Once we have died to the law, we belong to someone else. Who did we belong to before that? We belonged to ourselves, “for when we were in the flesh, the sinful passions which were aroused by the law were at work in our members to bear fruit to death.” Verse 5. However, now we are no longer our own. We have come into the body of Christ, and we belong to Him who died and rose again for us. Even though we are dead to the law through the body, we are not dead in the body of Christ. But we know that our old man was crucified with Him so that the body of sin might be done away with, that we should no longer be slaves of sin. Rom. 6:6. The body of sin is gradually done away with after we have come into the body of Christ, after we have been set free from the law, and after the old man has been crucified with Him. We follow the laws of the Spirit of life in the body and thereby grow the growth of the body. While we were in the flesh, the law of Moses was in effect, the outward law; but in the body of Christ, the law of the Spirit is at work. The law of Moses condemned the old man, while the law of the Spirit condemns sin in the flesh.
We are to be baptized with the Holy Spirit, but being baptized in the Spirit is not enough. This same Spirit requires something of us. These requirements are the laws and life-giving power of the Spirit. The baptism of the Spirit is a baptism of grace, but when the requirements have been met, it becomes a baptism of righteousness. Between this grace and righteousness, the fire reigns—the fire with which Christ was baptized. In other words, the requirements are contained in the fire, which consumes sin in the flesh. We are born again by water and Spirit, but after we have been born again, the Spirit unites with the third witness: the blood. 1 John 5:7-8. This witness testifies of sacrifices in the Spirit, since Jesus sacrificed Himself in the power of an eternal Spirit and was raised up through the blood of the everlasting covenant. Heb. 13:20.

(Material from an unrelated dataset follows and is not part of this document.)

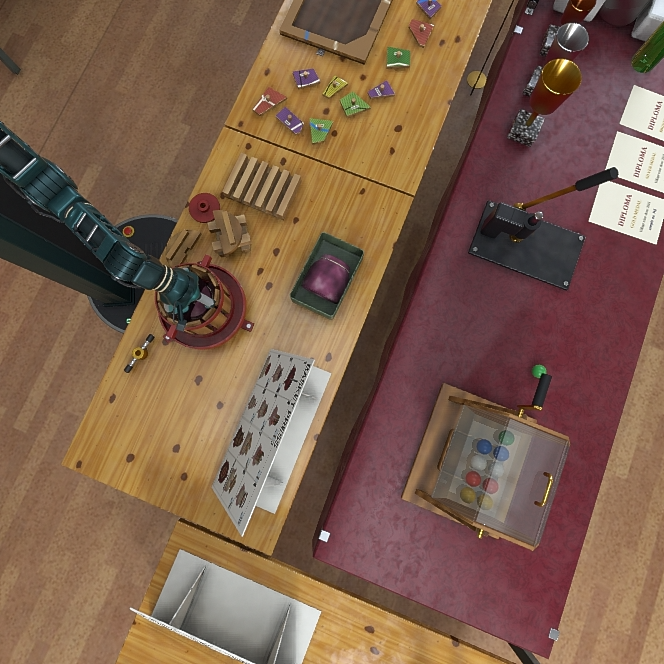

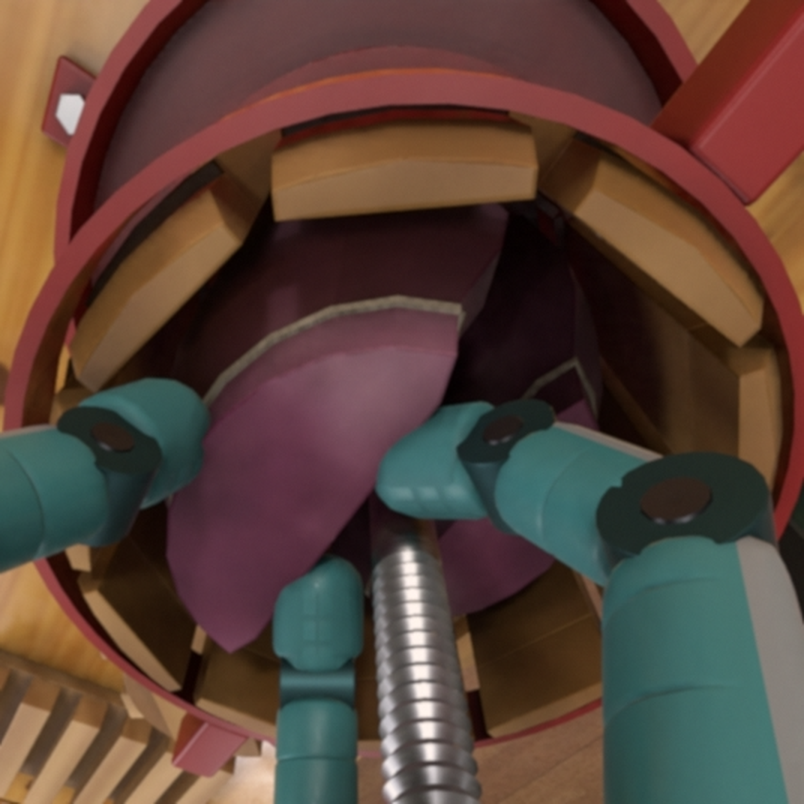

We are born by water and Spirit, but we are also born from above of the incorruptible seed, through the Word of God, which lives and abides forever. This shows that the Word was already flesh when we were born again, because the Word became flesh and dwelt among us. Since sin dwells in the flesh even after the new birth, and we still receive the Word through the Holy Spirit, it’s clear that the flesh, which is the Word in Him, will become flesh in us by acknowledgment in the Spirit. A word is a word before it is carried out; however, once it is carried out, then it is fulfilled. Nevertheless, the Word was considered and reckoned to be a word before it was fulfilled, because God’s foreknowledge in the Spirit of truth testified through the holy prophets about the sufferings and death of Christ and the glories that would follow, in that He called things that did not exist as though they did.

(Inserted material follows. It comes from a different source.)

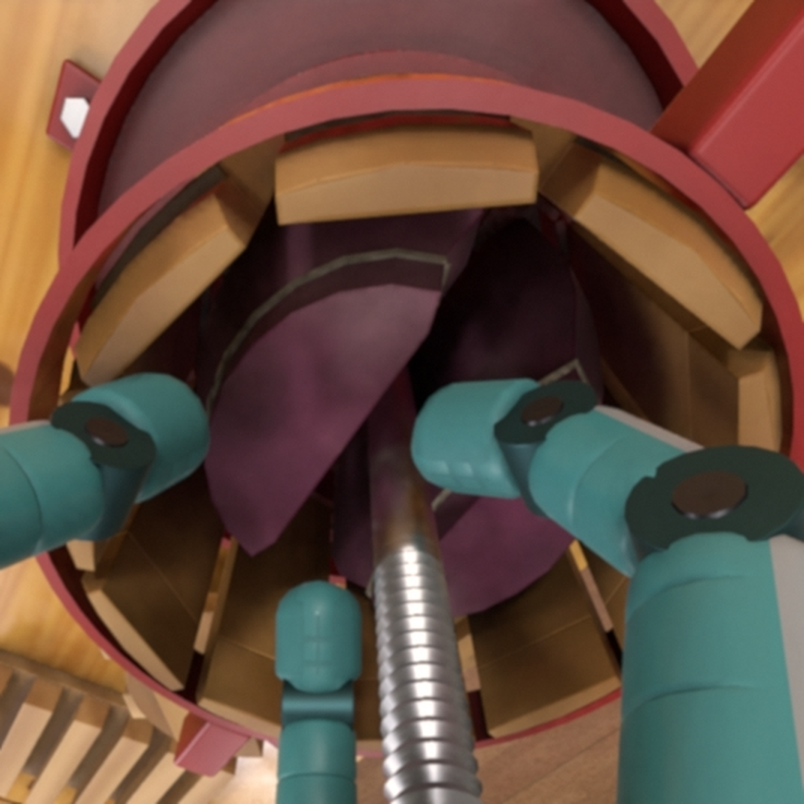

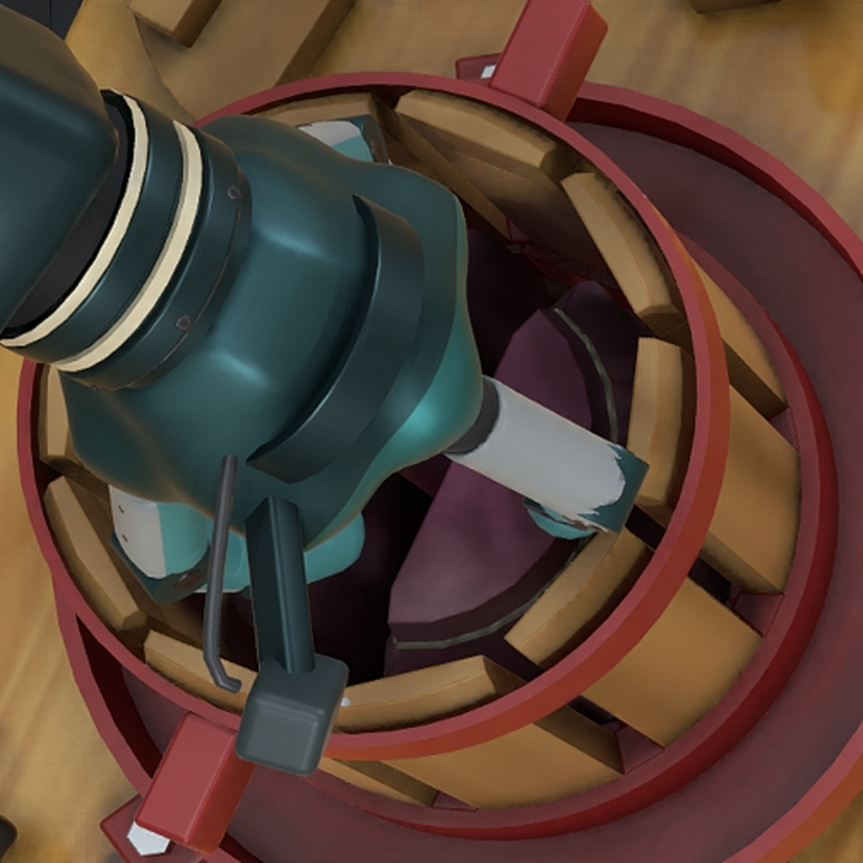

Similarly, even after we are born again, our flesh is permeated with the law of sin. But God has spoken the word that the seed of the woman would crush the serpent’s head. Therefore, this word is reckoned as flesh before that has taken place, because it has been fulfilled in Christ; and because Christ’s faithfulness was so perfect, God could speak words beforehand and testify in the Spirit of truth as though the work had already been fulfilled. Our faithfulness in the Spirit makes us partakers of the glories of Christ. However, even if someone is unfaithful, Christ remains faithful, and through this faithfulness the body of sin has already been destroyed in Him. A person’s unfaithfulness does the most harm to themself if it isn’t done away with in them by the work of Christ.

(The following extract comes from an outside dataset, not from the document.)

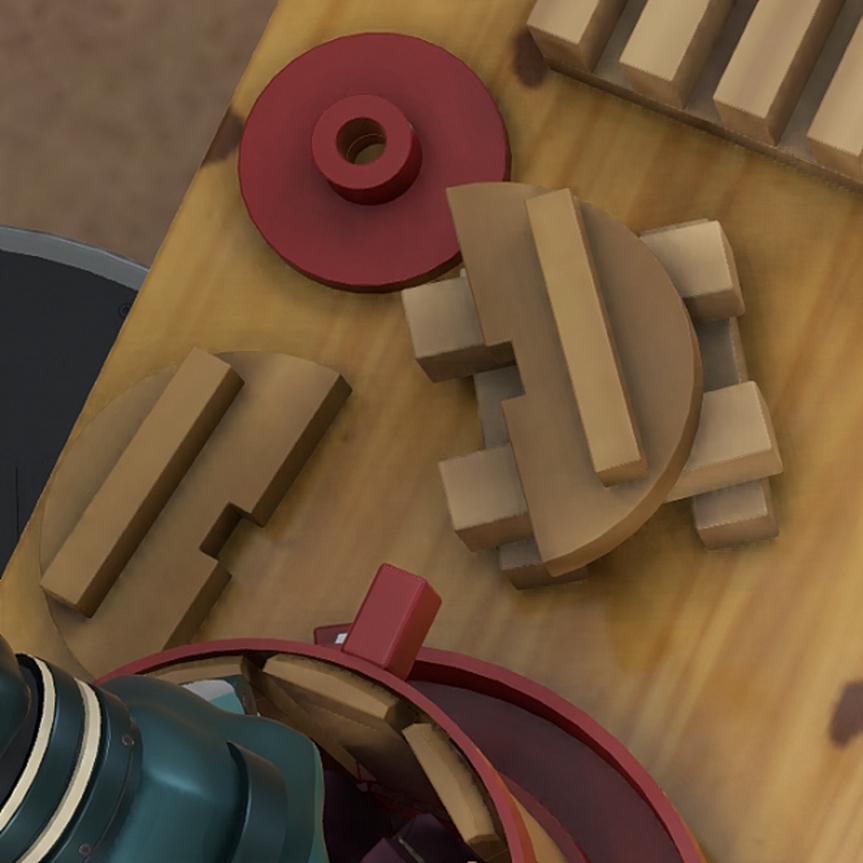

It is through the obedience of faith, for which Paul was chosen to be an apostle (Rom. 1:5), that we receive the word in the Holy Spirit (1 Thess. 1:6) and enter into that most perfect ministry in the Spirit. When God is able to reveal His will to us, and we, by faith, are able to understand it, we come into a perfect and unencumbered relationship with Him. Then God is able to speak to us when we are walking down the street, at our workplace, in the meetings—and He is able to carry out His will because He has a willing vessel in flesh. The law of Moses could never bring a person to this. A person in this position of faith—and position of obedience—can also expect their prayers to be answered, because they do the will of God and are pleasing to Him. A person who does not do His will places themself outside of the kingdom where God reigns and where His will is done. In other words, sanctification is a transformation according to God’s will, where the laws of the Lord pierce into the depths of our spiritual life and transform our entire being into the image of His Son. The sufferings of Christ are painful to the flesh, but they are extremely profitable. They lead to the death that makes room for life—eternal life.
The ways of the Lord are amazing. Who can understand them unless it pleases the Lord to reveal them. He who has His commandments and keeps them is the one who loves Jesus Christ, and he who loves Him will also be loved by the Father, and Christ will manifest Himself for him. John 14:21. This manifestation takes place by the Spirit of truth—that Spirit which takes those things that are His and declares them to us.
Therefore, if you have received the Spirit of God, be attentive and obedient to the Spirit, and It will then reveal to you the mysteries of Christ; for the Spirit searches all things, even the deep things of God.